Finanza Notizie Mondo Fed: il primo rialzo dei tassi dal 2018 avviene in tempi di guerra. Powell lancia battaglia contro rischio stagflazione

Fed: il primo rialzo dei tassi dal 2018 avviene in tempi di guerra. Powell lancia battaglia contro rischio stagflazione

16 Marzo 2022 10:55

Giornata storica per la Fed che, per la prima volta dal 2018, alzerà oggi i tassi sui fed funds dal range attuale compreso tra lo zero e lo 0,25%, certificando l’inizio di una battaglia contro l’inflazione a rischio stagflazione che potrebbe durare almeno fino all’anno prossimo: la stretta monetaria viene data ormai come sicura, e gli strategist sono concordi nel prevedere per la giornata di oggi, mercoledì 16 marzo, un rialzo dei tassi di 25 punti base.

L’annuncio arriverà alle 19 ora italiana, seguito dalla conferenza stampa in cui il numero uno della banca centrale americana, Jerome Powell, prenderà la parola.

Grande è la trepidazione per il dot-plot e le previsioni aggiornate sul trend del Pil e dell’inflazione made in Usa, in un contesto economico globale che ha cambiato improvvisamente faccia con l’invasione dell’Ucraina da parte della Russia di Vladimir Putin.

La guerra in corso presenterà ben presto il conto all’economia mondiale.

Le sanzioni imposte dall’Occidente contro Mosca avranno ovviamente un effetto boomerang.

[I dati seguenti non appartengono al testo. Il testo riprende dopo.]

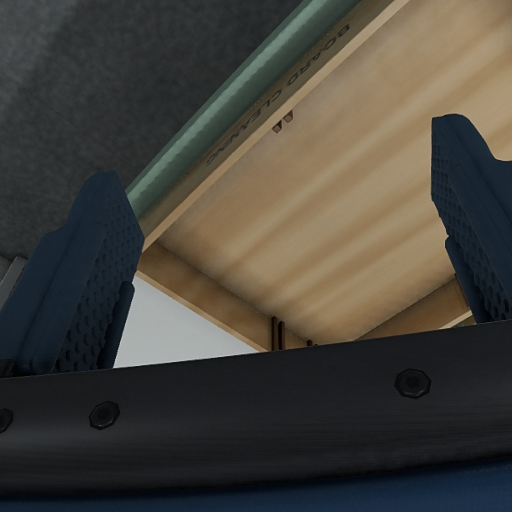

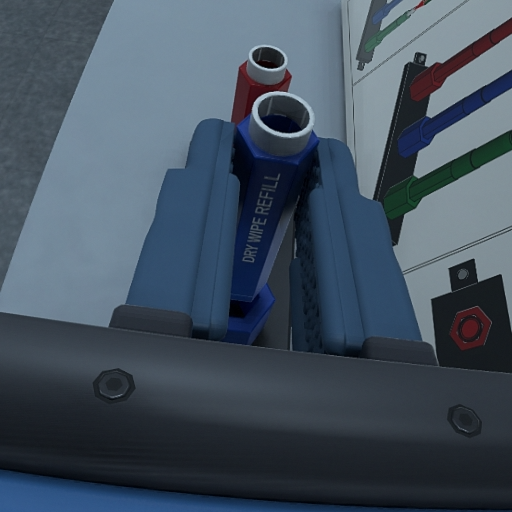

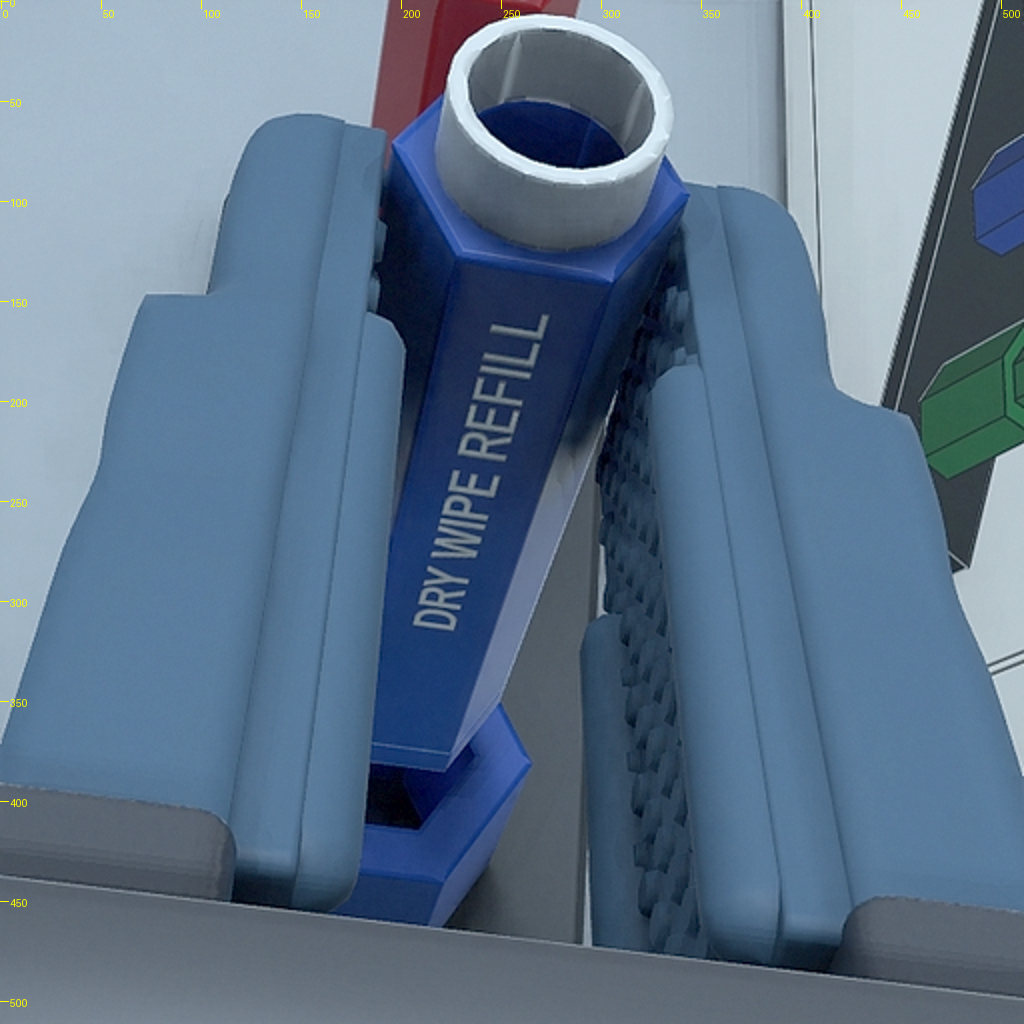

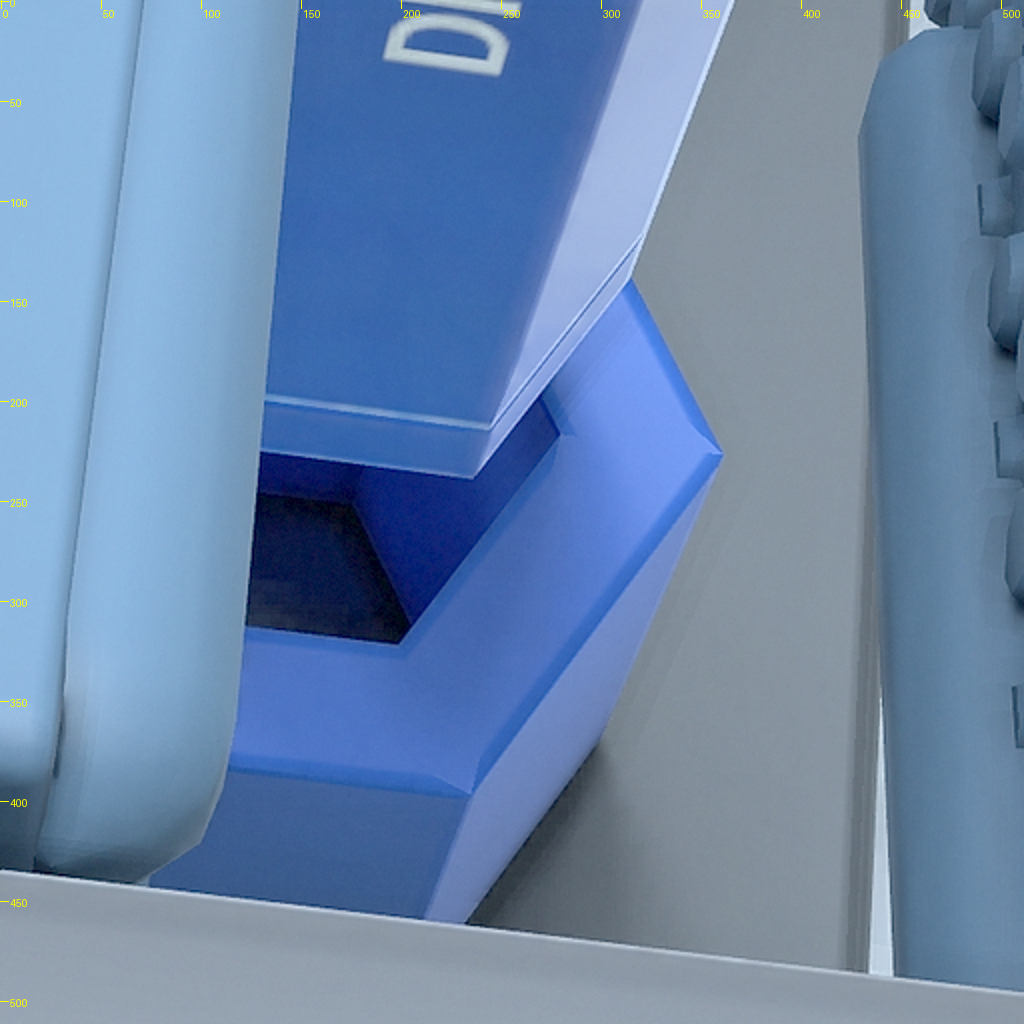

Per ora lo shock della guerra si è manifestato soprattutto con una forte impennata dei prezzi del petrolio, del gas naturale, dei metalli e, in generale, delle commodities, di cui la Russia è tra le principali esportatrici al mondo.

E’ anche vero che forte è stato il ritracciamento dei prezzi delle materie prime, nelle ultime sedute, sulla scia della speranza di un accordo tra Mosca e Kiev per il cessate il fuoco in Ucraina.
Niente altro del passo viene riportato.